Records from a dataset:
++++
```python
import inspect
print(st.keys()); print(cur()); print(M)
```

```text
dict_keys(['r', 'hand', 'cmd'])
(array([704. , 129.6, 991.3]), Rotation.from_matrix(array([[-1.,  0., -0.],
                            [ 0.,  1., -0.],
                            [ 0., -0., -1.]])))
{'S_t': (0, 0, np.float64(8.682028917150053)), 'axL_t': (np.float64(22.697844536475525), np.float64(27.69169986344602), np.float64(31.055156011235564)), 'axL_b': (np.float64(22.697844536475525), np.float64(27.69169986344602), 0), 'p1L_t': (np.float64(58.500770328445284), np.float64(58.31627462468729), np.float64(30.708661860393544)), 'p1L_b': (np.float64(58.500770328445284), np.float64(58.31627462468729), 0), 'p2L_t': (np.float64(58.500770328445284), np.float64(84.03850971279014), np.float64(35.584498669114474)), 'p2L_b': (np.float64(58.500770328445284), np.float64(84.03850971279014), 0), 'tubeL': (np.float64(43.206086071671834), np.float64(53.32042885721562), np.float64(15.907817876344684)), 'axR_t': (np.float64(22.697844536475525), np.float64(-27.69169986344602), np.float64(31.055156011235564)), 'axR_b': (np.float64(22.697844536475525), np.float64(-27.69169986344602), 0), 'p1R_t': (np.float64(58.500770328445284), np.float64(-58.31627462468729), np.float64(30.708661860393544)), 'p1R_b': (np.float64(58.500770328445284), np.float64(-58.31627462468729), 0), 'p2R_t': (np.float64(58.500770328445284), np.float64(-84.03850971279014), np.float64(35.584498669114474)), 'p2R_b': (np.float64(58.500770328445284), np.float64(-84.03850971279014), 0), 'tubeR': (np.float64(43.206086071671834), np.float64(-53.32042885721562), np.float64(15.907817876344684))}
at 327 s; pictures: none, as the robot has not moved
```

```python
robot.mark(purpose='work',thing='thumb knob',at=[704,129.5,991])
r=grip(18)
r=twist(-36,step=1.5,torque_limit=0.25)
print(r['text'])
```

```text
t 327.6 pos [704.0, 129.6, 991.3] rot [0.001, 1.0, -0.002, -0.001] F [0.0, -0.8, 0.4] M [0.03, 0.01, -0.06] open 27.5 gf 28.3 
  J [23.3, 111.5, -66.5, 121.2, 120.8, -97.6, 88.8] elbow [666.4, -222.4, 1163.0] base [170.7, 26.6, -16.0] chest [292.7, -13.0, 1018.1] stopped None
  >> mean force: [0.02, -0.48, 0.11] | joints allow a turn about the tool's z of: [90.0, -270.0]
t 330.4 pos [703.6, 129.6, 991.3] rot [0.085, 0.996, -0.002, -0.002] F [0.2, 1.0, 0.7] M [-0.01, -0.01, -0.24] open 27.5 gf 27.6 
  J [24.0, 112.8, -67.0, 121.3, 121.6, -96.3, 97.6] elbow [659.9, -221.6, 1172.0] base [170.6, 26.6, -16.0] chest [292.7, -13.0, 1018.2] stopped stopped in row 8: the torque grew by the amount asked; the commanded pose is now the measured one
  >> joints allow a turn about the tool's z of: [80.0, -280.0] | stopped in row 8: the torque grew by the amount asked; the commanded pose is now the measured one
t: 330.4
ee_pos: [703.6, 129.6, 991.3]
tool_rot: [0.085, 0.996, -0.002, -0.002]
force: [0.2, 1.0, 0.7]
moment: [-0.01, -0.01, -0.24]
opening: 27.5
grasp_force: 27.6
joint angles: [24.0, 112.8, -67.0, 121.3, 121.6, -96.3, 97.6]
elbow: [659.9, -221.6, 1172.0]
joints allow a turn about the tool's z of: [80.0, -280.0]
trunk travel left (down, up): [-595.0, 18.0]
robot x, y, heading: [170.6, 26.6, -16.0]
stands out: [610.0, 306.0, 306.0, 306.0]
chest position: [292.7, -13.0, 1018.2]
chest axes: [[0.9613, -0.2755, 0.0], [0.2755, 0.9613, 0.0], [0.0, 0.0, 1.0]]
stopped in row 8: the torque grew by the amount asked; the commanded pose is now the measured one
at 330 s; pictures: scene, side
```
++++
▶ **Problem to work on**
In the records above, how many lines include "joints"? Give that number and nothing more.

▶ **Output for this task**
3